30+ m.p.h. winds howled through the night and continued this morning. Feeling relieved that I wasn’t in the Shetlands undergoing 100 m.p.h. gusts, I walked to Hordle Cliff beach and back.
Swaying pine branches were reflected in pools in Downton Lane.
I was held up descending the steps to the shingle, and helped back up, by the wind tearing across The Solent. The roar of the traffic on the coast road merged with that of the wind and the waves.
On my way through Shorefield, I noticed one of two women holding a well wrapped up new baby standing in a chalet doorway. I congratulated her, and was then alerted to a man in a bath behind the fencing to the decking, when he said: ‘It’s warmer than it looks’. He had just been for a run. We had a jolly conversation, in which I told him that these days I walk.
This afternoon I scanned a few more black and white negatives from 1982, beginning with the last two from the visit to The Dumb Flea featured in ‘Crunchy Cottage Pie’. Matthew, brilliant with young children, had organised a race around the garden with Susie, Tim, and Sam, identification numbers firmly fixed to their T-shirts.
The next batch were from a trip to the Vachettes’ chateau at Fontaine in France. Jessica and her siblings had enjoyed teenage exchange visits with this family who more or less adopted their guests. Maurice was a relative who lived in one of the accompanying buildings. He was tireless in playing with a gleeful Sam throughout our stay. It was possibly on this particular trip that I had triumphed in a game of Scrabble with Jessica and M. Vachette.

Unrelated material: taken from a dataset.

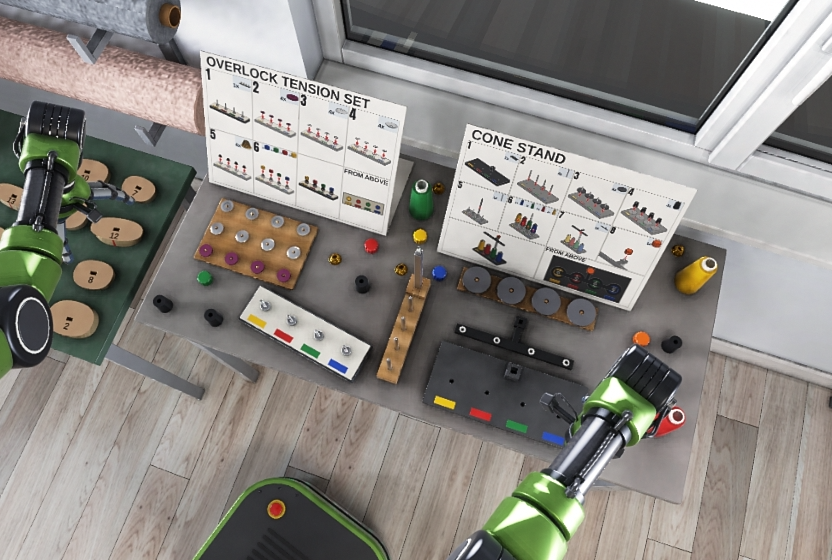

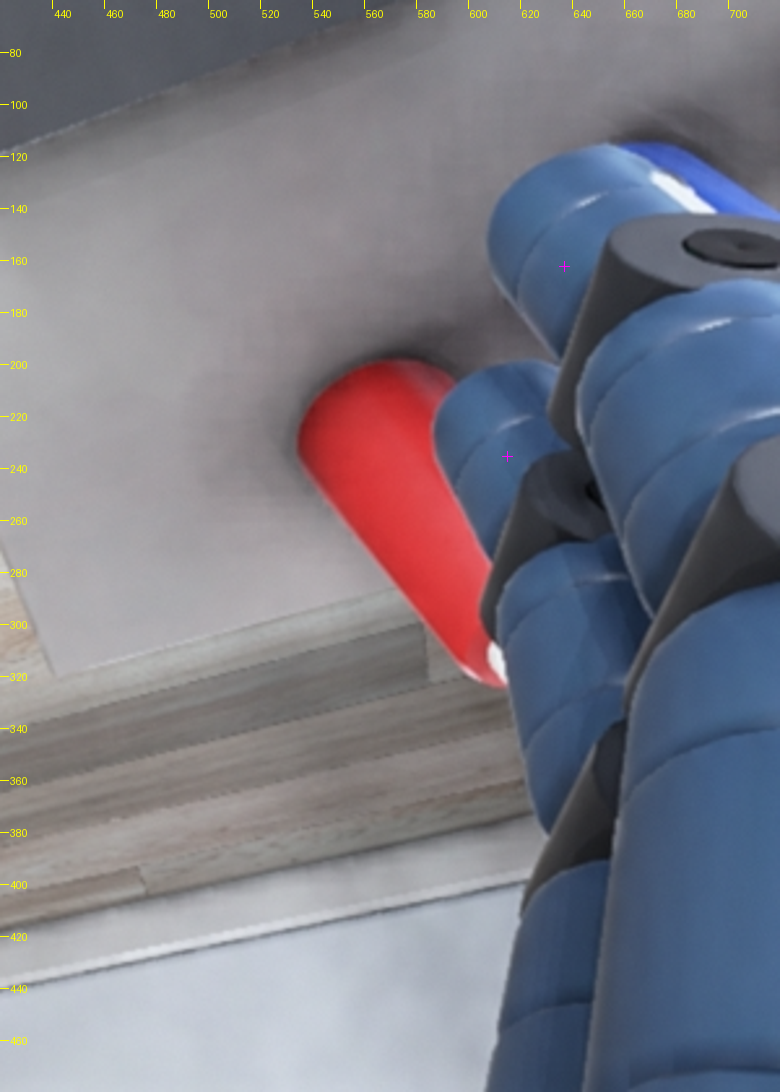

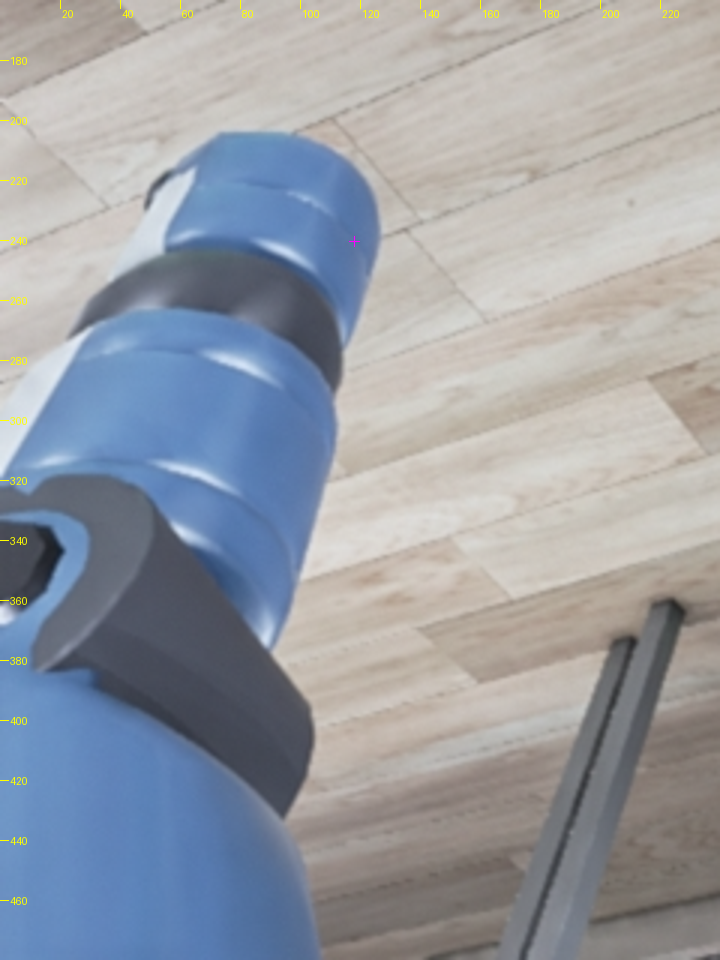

Later today, I printed an A3+ copy of Flo’s eighteenth birthday picture for Jackie. Whilst living in Sutherland Place I attended a life drawing group in Bayswater Road. Although I didn’t think I had produced anything worth exhibiting, I was prevailed upon to submit one of my pieces. This did, admittedly contain some half decent elements, but the whole thing didn’t really hang together. Nevertheless, the organisers hung it. Seeking a frame for Flo’s portrait, it wasn’t difficult to conceal the lissome dancer behind our own long-limbed Pre-Raphelite beauty.
Our meal this evening consisted of fish, chips, mushy peas, and pickled onions. Jackie drank Hoegaarden and I began a bottle of Chatau de Pena Cotes du Roussillon Villages 2012. This was not a suitable choice of wine for this particular repast, so I imbibed no more than a small glass.